Pandanganku menerawang langit yang sudah tidak lagi menjatuhkan butiran sejuknya itu. Aku penasaran, apa yang sedang mengintaiku di balik para awan dan atmosfer bumi ini. Hati kecilku menjerit-jerit tak karuan "culik aku! Ayo culik aku!"
Aku menoleh pada Ghani yang sedang asik menyetir. Lelaki ini memang dingin. Tapi tampan. Aku tahu, yang suka padanya banyak. Dia malah suka padaku. Dasar Ghani. Dan aku tidak pernah menyadari kalau ternyata Aurora dekat dengan Ghani. Aku juga tidak pernah tau kalau Rama juga ada kaitannya dengan Aurora. Bahkan aku merasa Lana juga menyembunyikan beberapa hal dariku. Ah. Aku jadi berpikir, sebenarnya aku ini bermakna apa bagi teman-temanku? Mengapa mereka menyembunyikan hal-hal penting ini dariku? Mereka tau sesuatu dan hanya aku yang tidak. Apa selama ini aku dikelilingi para penipu? Apa aku terlalu payah terjebak pada sandiwara yang bahkan aku tak memiliki peran di dalamnya?

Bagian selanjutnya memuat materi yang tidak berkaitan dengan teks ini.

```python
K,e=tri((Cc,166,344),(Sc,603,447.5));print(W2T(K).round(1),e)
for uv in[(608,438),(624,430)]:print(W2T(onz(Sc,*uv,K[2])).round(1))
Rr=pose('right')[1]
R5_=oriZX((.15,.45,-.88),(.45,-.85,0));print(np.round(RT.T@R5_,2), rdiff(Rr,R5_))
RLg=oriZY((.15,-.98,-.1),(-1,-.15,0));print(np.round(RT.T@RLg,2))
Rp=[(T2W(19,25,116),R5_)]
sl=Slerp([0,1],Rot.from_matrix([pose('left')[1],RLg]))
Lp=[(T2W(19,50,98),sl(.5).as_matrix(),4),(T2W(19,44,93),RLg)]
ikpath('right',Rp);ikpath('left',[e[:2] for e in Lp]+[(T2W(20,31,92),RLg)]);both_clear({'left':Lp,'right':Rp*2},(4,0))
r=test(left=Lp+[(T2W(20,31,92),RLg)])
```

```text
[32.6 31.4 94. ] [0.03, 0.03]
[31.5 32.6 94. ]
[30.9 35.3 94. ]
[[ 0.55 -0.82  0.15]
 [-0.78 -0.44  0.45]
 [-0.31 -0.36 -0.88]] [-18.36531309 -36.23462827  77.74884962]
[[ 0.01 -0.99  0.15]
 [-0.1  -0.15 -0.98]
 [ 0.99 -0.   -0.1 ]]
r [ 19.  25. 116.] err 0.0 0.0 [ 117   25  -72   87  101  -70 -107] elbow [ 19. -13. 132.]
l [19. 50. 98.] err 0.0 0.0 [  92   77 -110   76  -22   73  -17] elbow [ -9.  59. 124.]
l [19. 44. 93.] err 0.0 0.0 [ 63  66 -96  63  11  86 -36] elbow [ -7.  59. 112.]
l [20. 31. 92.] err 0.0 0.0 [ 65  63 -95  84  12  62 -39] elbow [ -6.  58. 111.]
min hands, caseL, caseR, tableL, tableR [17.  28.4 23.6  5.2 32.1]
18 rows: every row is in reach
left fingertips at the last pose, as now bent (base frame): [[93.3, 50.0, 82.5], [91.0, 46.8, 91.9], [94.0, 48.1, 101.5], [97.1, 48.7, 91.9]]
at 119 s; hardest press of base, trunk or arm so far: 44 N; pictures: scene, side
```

Kami menghabiskan perjalanan tanpa kata-kata. Hanya suara radio dengan volume pelan yang mengisi kekosongan. Jarak yang memang tidak terlalu jauh, jadi terasa makin dekat. Karena aku tiba-tiba diharuskan turun semenjak Ghani mematikan mesin mobil dan membuka kunci pintu.

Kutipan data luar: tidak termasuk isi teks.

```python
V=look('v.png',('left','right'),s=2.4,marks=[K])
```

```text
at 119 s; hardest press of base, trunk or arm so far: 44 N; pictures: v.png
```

"Ayo Kat, jangan biarkan seniman menghilang saat pameran."
Aku menghela napas kasar. Ucapan Ghani mendorongku pada realita. Lari dari masalah memang bukan pilihan baik. Ghani terus berjalan di sisiku sampai kami masuk ruang pameran. Saat aku menoleh padanya untuk terus minta ditemani, ternyata dia menghilang. Meninggalkan aku yang berdiri kaku dengan tatapan menyapu seluruh ruangan.
Di dekat sekat papan yang memajang lukisan dedaunan berembun di tengah cangkir-cangkir teh, aku melihat sosok yang amat kukenal.

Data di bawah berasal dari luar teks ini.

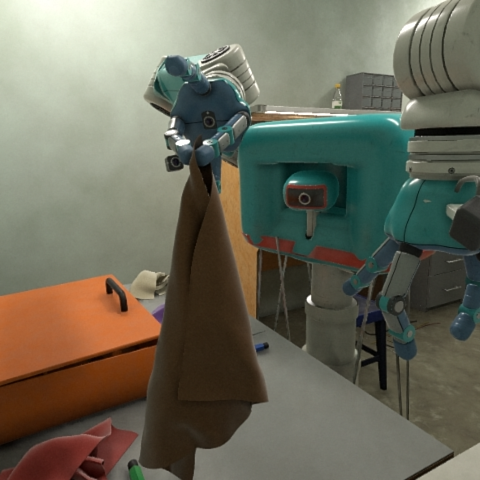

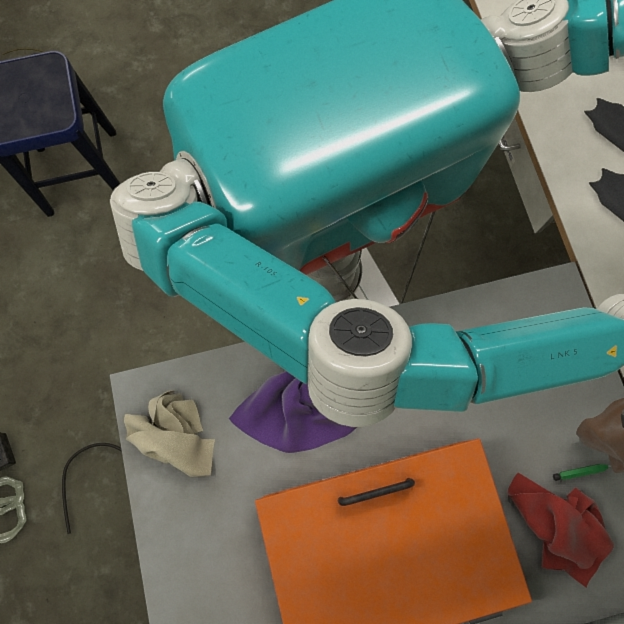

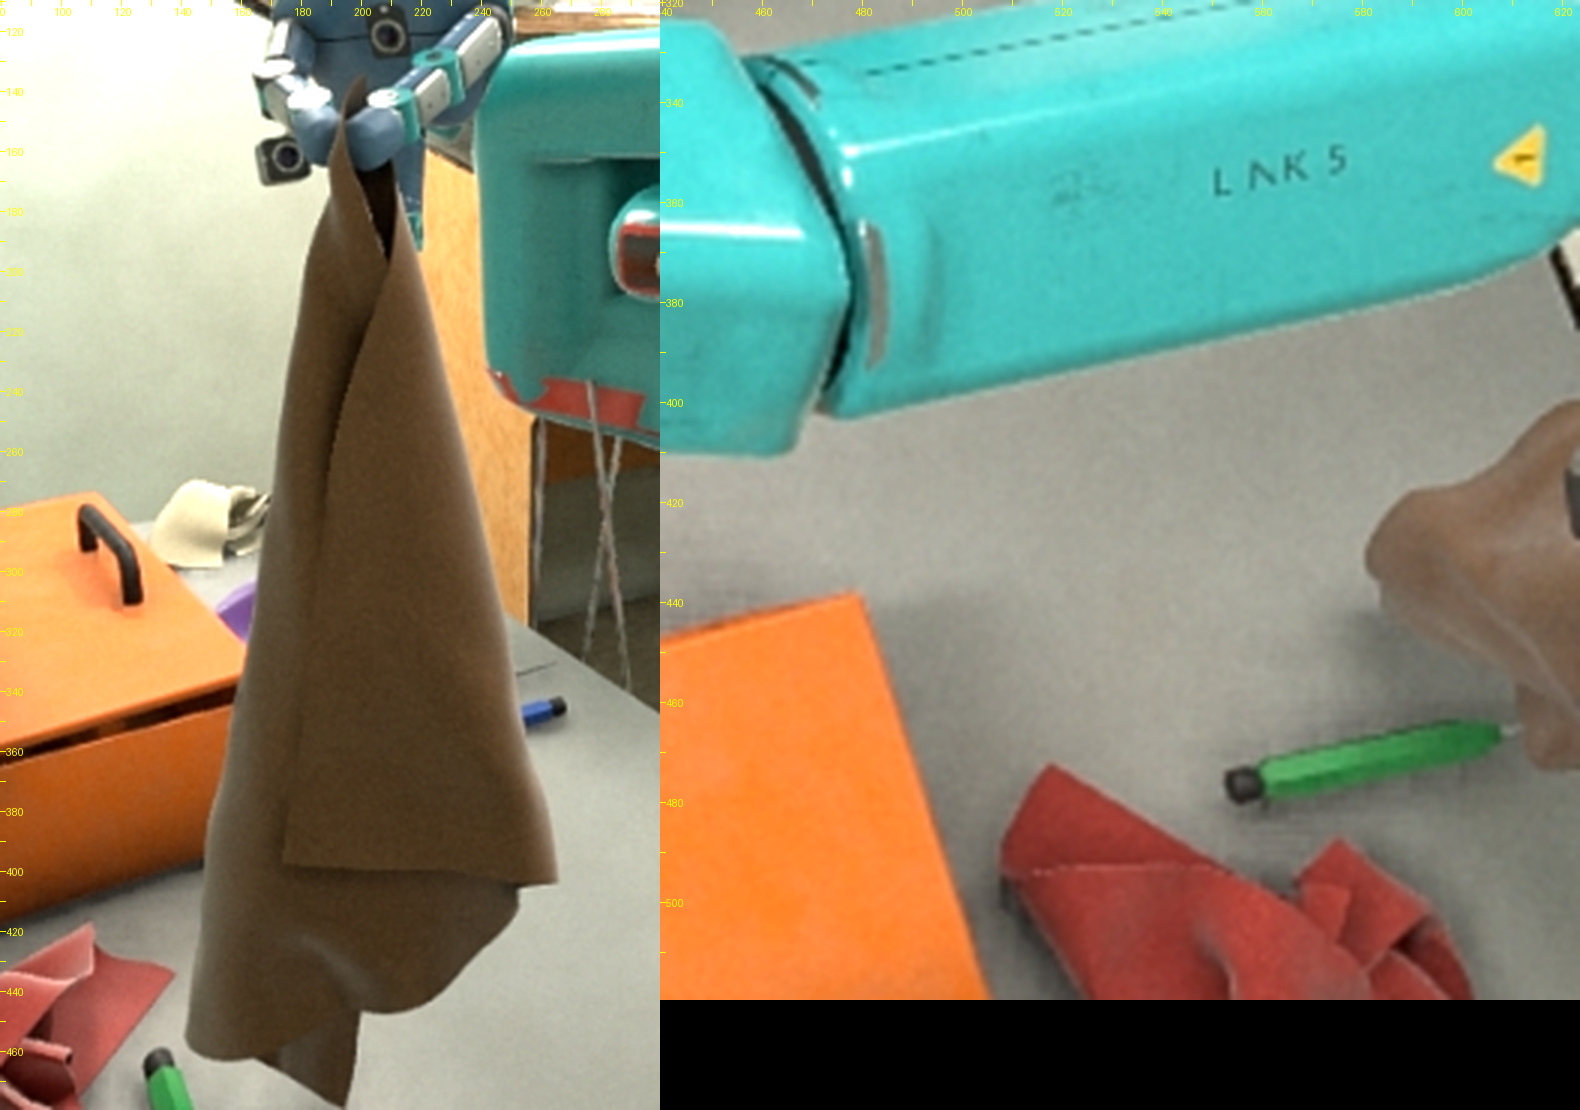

Ada Fera di sana, sedang mengobrol dengan seseorang. Rama. Lelaki itu kemudian menyadari kedatanganku dari jauh lalu dia perlahan memundurkan langkah dan pergi meninggalkan Fera yang langsung berbelok arah untuk pergi. Sayangnya, dia menemukan mataku dan menghentikan gerakan kakinya.
"Kat."
"Rama kemana? Eh, Bram-mu maksudnya."
"Hah." Fera menarik semua lelahnya dalam satu tarikan napas panjang. "Tidak tau."
————————
Fera POV
Semalam, Lana memang sengaja mengajak Katina untuk pulang duluan. Rama mau bicara padaku, katanya. Tidak lama setelah mereka pulang, aku dan Rama berpindah tempat ke rumah temannya. Dia memang jarang di kosan. Sekalinya di kosan hanya membuat berantakan dan tidak pernah ada niatan untuk bersih-bersih.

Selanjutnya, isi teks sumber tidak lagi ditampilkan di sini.